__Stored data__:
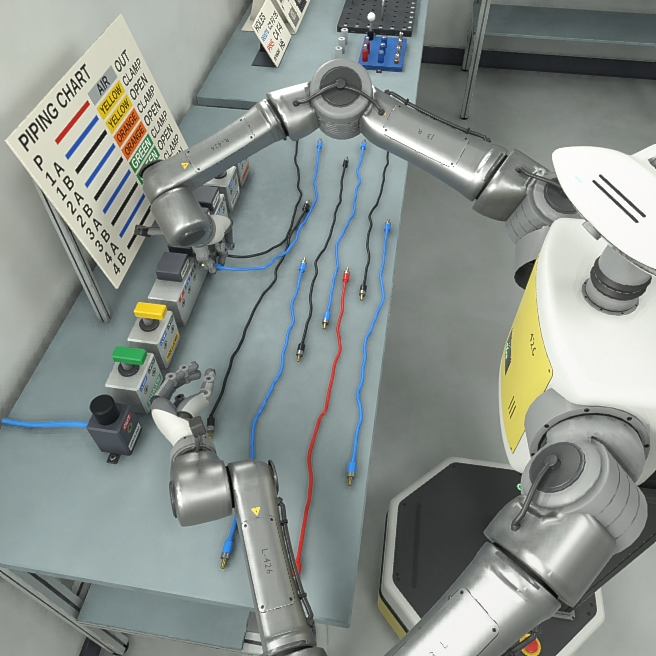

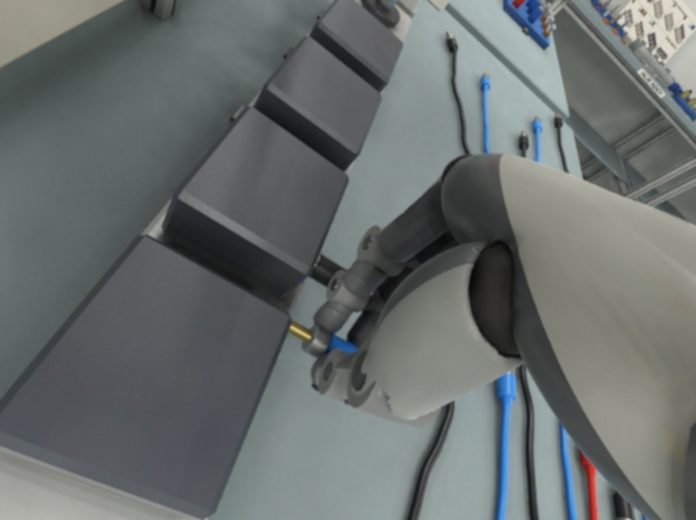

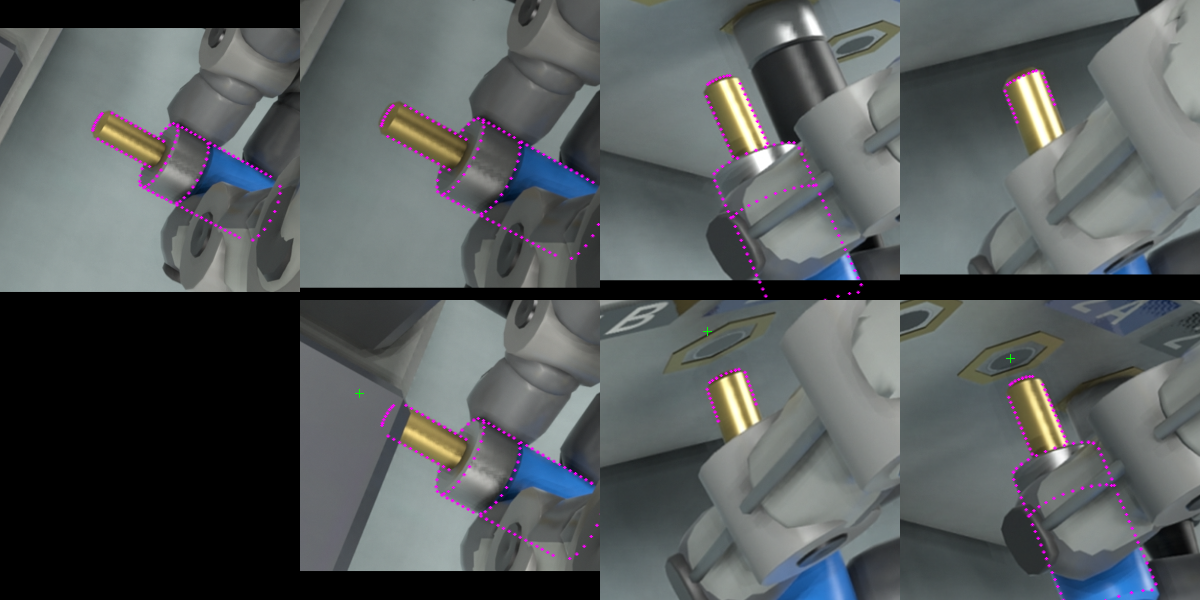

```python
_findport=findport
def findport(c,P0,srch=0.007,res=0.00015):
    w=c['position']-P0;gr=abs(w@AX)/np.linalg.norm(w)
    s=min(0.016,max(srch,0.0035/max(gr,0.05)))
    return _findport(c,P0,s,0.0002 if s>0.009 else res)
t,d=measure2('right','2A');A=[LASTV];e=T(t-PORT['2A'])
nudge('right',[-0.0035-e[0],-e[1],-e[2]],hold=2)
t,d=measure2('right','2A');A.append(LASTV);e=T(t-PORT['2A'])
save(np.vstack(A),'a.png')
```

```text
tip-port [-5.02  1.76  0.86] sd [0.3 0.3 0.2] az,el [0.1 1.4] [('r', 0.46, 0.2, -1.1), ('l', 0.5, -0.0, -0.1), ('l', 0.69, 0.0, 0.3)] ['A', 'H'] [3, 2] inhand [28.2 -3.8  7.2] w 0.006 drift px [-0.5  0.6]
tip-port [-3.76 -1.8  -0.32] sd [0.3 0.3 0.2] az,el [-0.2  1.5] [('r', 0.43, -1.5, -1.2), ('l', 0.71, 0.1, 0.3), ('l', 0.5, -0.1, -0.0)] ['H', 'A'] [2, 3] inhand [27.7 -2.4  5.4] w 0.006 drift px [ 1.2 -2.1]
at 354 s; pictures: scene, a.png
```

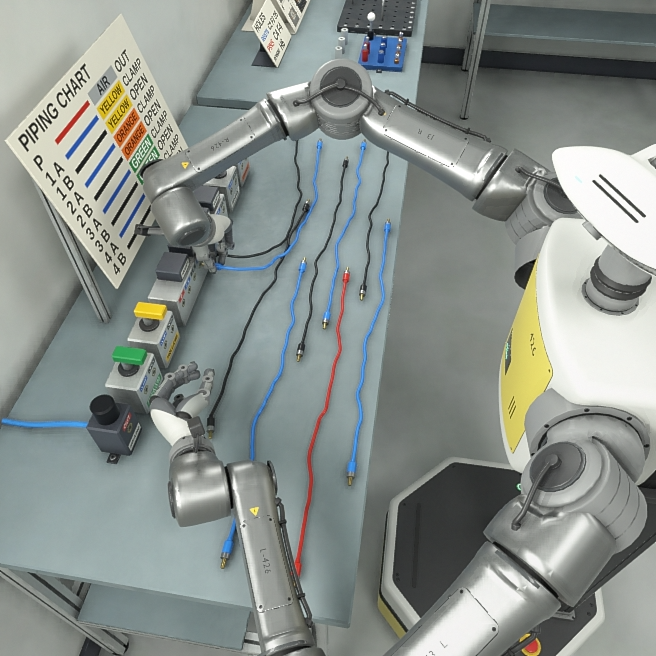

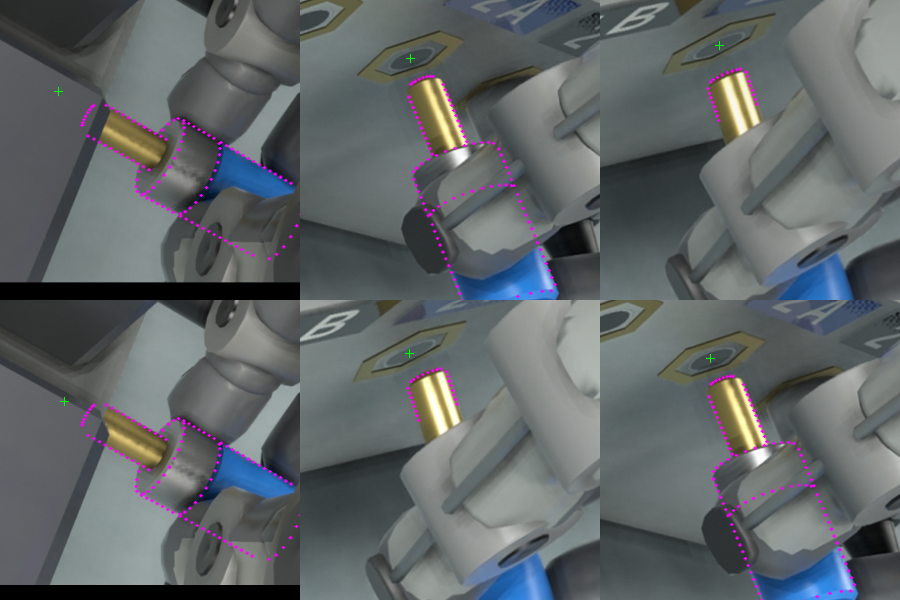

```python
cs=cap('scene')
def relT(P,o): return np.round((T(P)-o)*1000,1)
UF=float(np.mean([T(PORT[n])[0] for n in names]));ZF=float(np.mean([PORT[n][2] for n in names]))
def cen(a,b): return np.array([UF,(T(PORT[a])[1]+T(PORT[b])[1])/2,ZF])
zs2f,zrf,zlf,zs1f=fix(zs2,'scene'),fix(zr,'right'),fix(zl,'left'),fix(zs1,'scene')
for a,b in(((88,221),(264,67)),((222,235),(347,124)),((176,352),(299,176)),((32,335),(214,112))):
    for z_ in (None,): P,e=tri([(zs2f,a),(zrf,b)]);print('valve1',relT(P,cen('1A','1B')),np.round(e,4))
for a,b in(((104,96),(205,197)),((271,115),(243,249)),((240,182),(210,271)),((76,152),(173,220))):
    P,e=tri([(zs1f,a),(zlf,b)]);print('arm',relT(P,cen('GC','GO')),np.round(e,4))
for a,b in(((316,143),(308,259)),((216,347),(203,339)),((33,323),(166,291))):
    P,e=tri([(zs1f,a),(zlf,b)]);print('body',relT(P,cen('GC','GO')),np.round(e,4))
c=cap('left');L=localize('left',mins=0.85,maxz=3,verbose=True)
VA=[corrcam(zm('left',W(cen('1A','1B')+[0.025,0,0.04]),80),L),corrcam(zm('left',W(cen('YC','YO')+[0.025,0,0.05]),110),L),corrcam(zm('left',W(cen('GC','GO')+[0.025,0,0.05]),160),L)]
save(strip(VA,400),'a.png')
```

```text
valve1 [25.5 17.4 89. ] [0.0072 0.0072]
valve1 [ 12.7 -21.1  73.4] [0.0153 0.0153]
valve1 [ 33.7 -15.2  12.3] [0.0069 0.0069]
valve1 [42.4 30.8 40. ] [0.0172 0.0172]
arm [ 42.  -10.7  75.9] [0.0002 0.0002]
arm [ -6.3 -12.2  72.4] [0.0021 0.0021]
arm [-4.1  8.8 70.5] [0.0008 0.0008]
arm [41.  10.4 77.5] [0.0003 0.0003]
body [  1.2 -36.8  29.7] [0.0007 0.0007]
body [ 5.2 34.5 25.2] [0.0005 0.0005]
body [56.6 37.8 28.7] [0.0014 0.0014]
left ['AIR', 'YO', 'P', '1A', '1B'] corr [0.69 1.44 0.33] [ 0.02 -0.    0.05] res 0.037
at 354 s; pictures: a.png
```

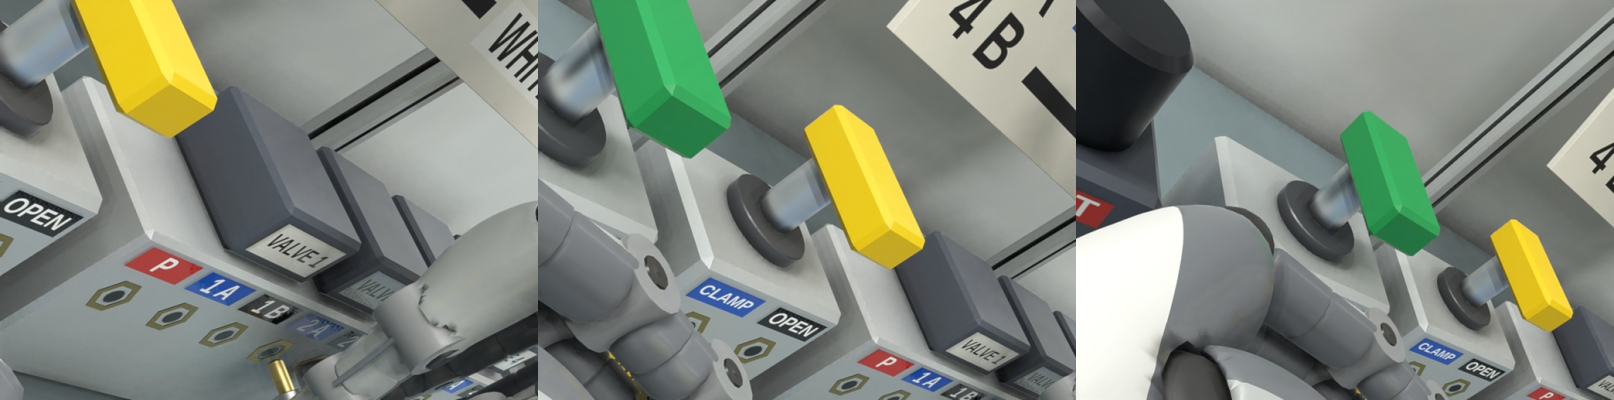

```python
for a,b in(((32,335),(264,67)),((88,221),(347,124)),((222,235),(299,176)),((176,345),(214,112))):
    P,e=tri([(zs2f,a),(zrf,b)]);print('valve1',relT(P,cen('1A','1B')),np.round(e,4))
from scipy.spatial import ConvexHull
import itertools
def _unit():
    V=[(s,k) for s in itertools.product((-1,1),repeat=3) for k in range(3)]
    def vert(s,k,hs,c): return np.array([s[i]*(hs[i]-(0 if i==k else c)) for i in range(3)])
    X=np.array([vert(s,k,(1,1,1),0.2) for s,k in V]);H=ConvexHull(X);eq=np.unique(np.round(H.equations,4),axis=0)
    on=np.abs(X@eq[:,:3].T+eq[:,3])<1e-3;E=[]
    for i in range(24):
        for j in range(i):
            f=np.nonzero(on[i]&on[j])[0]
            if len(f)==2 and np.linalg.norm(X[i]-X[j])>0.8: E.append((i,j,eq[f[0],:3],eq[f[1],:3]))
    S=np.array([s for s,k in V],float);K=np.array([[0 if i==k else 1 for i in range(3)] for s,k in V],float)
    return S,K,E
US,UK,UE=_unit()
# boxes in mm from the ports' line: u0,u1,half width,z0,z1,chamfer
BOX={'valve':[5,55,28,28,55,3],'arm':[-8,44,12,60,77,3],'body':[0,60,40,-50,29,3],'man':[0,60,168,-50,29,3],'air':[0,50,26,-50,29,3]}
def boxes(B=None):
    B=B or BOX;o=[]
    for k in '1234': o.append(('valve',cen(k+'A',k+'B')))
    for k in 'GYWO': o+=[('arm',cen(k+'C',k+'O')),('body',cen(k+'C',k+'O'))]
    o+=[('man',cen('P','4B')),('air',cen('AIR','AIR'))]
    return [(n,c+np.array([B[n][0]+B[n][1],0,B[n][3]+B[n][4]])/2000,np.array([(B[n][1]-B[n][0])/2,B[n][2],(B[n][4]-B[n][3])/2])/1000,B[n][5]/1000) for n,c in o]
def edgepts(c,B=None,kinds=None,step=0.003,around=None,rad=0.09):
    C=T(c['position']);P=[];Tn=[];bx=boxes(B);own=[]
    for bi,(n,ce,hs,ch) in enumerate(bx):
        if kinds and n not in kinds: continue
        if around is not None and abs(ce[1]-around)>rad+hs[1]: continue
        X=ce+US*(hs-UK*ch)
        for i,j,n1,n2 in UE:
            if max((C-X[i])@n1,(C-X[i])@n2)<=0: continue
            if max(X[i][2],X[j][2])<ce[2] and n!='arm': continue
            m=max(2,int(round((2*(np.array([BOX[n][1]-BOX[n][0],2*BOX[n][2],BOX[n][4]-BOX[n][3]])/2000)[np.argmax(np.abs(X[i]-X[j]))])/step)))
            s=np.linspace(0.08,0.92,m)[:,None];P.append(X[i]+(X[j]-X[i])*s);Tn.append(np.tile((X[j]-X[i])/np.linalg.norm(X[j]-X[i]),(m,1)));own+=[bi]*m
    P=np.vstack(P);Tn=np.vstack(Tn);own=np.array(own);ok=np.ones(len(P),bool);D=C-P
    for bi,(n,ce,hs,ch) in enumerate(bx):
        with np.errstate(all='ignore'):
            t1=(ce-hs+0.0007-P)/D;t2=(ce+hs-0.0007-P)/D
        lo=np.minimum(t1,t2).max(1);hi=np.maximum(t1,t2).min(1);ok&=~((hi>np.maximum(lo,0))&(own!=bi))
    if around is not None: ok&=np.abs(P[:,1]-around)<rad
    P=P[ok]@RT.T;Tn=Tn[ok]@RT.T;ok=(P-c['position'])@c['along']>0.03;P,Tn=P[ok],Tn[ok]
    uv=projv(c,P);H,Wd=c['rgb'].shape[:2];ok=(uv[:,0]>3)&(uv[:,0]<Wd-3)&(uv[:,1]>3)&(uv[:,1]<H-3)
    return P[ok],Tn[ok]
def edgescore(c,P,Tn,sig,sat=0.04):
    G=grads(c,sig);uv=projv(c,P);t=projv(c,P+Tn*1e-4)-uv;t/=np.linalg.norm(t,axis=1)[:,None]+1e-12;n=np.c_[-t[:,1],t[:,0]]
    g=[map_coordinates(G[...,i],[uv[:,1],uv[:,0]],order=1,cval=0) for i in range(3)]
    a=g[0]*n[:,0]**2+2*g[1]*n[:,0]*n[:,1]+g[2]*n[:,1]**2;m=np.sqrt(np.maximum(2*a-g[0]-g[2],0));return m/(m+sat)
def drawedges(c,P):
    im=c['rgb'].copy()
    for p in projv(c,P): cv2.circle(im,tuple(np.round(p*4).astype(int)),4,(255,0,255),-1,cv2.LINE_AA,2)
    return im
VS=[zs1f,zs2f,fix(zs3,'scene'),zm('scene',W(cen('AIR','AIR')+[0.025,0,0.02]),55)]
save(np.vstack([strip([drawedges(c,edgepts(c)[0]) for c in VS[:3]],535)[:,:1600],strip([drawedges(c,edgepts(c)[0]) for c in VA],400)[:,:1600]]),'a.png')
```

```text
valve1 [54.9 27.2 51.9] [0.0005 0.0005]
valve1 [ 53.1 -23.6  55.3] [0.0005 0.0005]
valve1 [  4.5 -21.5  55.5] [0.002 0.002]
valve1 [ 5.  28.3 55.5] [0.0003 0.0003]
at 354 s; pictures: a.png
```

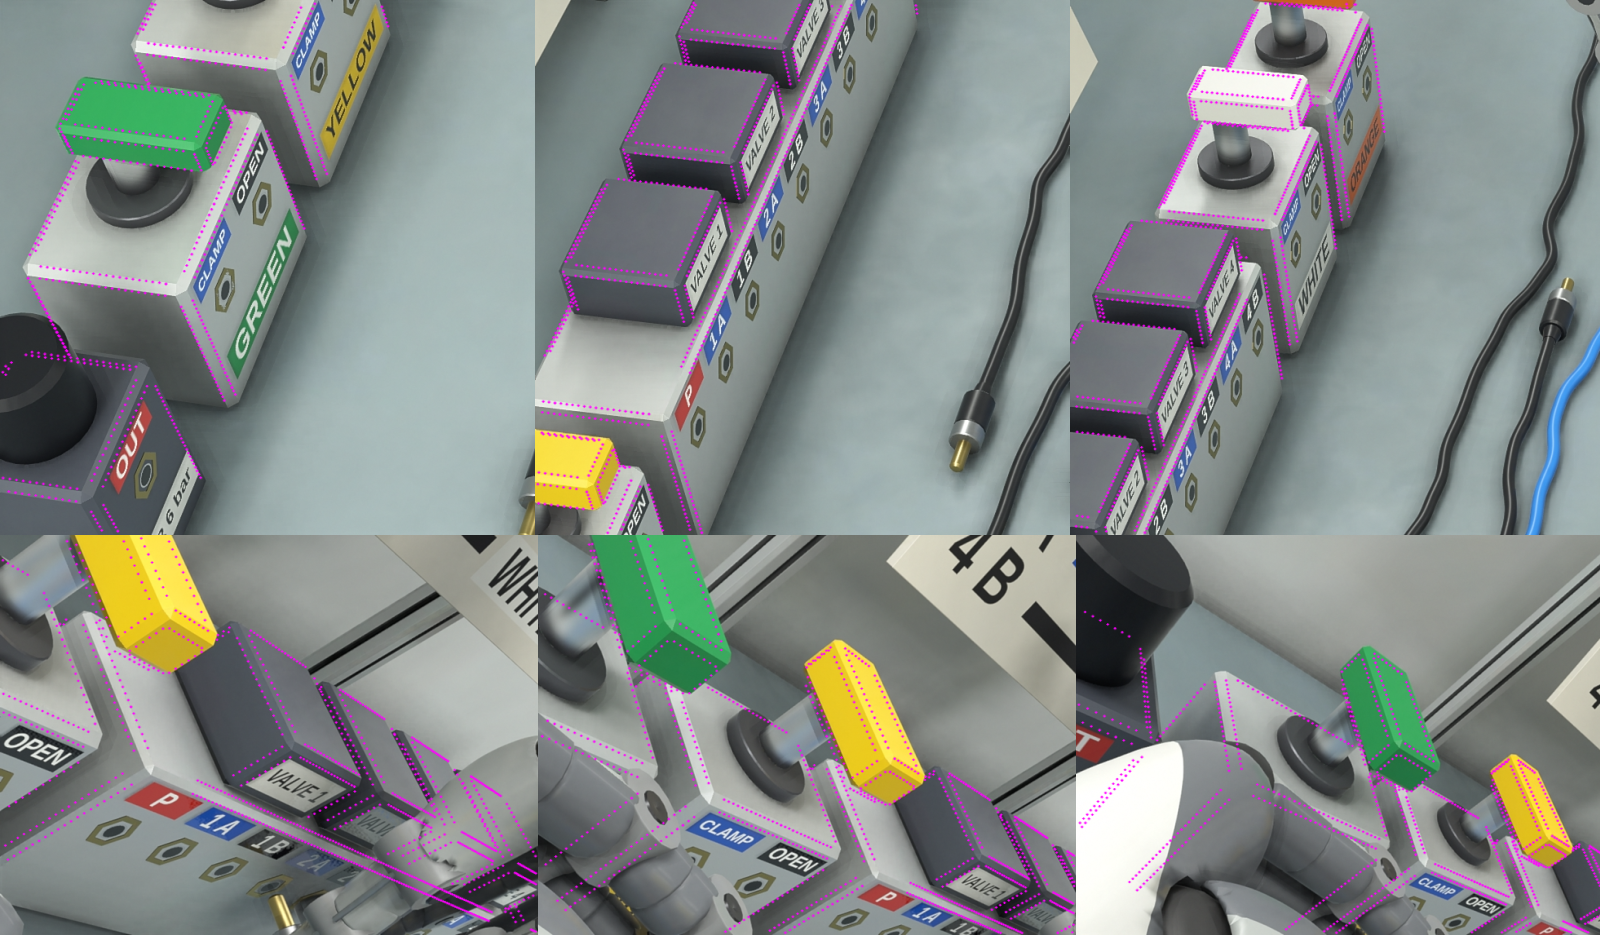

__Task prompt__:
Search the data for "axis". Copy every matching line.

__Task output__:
    X=np.array([vert(s,k,(1,1,1),0.2) for s,k in V]);H=ConvexHull(X);eq=np.unique(np.round(H.equations,4),axis=0)
    G=grads(c,sig);uv=projv(c,P);t=projv(c,P+Tn*1e-4)-uv;t/=np.linalg.norm(t,axis=1)[:,None]+1e-12;n=np.c_[-t[:,1],t[:,0]]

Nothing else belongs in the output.